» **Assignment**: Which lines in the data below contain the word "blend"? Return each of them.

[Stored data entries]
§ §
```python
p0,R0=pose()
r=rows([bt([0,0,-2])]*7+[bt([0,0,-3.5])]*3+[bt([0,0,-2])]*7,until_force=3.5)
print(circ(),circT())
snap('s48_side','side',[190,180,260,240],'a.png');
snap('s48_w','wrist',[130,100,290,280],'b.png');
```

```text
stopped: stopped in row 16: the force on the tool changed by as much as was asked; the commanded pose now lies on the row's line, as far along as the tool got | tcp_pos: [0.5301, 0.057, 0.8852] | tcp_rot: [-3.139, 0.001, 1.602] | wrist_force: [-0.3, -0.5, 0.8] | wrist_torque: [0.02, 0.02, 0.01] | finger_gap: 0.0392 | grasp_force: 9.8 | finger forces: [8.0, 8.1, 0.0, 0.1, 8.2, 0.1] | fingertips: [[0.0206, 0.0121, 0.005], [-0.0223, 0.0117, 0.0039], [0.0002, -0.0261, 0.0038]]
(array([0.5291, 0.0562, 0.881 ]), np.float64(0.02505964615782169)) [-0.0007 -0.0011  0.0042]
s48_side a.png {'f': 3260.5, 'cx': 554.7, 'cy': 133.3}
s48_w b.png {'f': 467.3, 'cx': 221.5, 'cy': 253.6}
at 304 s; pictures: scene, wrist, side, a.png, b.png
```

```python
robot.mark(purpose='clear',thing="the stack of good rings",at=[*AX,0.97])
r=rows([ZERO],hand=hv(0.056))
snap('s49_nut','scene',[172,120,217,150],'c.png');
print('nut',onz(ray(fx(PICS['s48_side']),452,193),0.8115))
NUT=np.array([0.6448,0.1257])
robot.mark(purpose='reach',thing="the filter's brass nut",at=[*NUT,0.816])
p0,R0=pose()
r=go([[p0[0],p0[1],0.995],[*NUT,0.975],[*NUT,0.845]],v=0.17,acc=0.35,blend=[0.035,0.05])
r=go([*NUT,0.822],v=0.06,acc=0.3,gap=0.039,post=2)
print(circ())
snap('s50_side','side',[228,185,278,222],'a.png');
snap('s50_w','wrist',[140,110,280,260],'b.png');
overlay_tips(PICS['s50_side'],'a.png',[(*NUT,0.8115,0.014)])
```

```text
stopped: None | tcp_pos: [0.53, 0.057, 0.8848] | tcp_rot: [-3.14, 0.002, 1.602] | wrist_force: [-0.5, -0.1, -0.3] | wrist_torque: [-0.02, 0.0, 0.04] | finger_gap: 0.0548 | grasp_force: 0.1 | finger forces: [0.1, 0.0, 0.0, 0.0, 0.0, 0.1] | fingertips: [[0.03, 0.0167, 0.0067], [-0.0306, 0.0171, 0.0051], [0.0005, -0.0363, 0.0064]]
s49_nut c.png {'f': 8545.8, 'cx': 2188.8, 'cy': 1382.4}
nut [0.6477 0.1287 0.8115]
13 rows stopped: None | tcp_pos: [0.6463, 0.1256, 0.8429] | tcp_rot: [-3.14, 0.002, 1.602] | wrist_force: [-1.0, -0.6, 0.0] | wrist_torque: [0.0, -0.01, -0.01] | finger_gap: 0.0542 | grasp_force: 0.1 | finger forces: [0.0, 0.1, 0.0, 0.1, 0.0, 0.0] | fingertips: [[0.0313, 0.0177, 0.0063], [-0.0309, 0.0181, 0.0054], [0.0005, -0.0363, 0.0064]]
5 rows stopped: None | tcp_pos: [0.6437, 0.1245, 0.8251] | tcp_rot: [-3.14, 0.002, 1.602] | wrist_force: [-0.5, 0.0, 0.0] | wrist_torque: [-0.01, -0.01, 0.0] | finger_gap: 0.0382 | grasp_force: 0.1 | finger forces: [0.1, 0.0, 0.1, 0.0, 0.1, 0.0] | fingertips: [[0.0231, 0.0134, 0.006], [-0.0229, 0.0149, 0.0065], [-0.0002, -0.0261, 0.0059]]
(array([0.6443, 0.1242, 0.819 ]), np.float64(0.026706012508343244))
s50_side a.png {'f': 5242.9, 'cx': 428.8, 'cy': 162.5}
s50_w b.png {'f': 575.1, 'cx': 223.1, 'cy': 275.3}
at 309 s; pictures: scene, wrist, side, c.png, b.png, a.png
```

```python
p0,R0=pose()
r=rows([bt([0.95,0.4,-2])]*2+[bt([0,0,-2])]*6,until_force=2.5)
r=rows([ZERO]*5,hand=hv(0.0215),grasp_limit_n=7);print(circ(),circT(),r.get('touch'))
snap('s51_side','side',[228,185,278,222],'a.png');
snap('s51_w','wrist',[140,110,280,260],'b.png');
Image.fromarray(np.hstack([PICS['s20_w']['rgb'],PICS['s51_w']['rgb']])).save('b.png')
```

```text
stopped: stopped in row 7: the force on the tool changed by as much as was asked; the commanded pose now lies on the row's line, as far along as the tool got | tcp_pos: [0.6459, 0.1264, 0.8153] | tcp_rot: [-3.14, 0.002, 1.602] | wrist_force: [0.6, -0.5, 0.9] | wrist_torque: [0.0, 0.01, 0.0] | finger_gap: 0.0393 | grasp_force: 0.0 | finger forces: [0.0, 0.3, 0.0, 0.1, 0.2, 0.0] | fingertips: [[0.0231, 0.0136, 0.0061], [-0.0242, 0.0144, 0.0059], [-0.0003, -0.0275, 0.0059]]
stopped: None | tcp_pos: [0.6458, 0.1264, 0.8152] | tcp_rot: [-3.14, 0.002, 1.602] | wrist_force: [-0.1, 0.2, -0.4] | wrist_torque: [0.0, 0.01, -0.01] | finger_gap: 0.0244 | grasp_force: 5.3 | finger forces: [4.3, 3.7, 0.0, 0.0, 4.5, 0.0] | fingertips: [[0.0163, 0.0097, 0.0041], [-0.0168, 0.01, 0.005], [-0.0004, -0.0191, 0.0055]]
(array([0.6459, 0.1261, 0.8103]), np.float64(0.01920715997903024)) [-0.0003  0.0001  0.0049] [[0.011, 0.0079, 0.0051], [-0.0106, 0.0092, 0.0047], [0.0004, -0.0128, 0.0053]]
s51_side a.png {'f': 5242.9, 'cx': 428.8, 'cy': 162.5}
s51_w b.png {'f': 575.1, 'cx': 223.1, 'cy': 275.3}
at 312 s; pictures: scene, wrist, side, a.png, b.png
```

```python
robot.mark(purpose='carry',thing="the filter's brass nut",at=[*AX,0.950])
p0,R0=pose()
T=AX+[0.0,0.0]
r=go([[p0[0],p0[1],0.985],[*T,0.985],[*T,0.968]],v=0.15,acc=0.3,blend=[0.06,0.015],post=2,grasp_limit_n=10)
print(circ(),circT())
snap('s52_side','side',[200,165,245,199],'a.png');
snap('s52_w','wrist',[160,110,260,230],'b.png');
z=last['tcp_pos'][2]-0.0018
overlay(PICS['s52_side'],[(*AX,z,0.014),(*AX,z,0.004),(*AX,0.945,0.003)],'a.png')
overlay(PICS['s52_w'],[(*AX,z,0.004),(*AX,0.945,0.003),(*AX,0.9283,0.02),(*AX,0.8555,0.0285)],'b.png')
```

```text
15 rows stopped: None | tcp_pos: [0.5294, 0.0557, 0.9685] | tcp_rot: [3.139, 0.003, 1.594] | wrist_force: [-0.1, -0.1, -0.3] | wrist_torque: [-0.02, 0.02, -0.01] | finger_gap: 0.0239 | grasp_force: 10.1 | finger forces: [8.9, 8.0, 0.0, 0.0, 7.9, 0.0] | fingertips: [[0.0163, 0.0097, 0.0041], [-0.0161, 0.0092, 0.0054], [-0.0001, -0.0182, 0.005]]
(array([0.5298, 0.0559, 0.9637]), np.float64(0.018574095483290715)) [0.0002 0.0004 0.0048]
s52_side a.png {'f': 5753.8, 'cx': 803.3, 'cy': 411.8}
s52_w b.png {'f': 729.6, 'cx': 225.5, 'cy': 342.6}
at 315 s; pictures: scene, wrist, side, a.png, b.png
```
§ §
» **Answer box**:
r=go([[p0[0],p0[1],0.995],[*NUT,0.975],[*NUT,0.845]],v=0.17,acc=0.35,blend=[0.035,0.05])
r=go([[p0[0],p0[1],0.985],[*T,0.985],[*T,0.968]],v=0.15,acc=0.3,blend=[0.06,0.015],post=2,grasp_limit_n=10)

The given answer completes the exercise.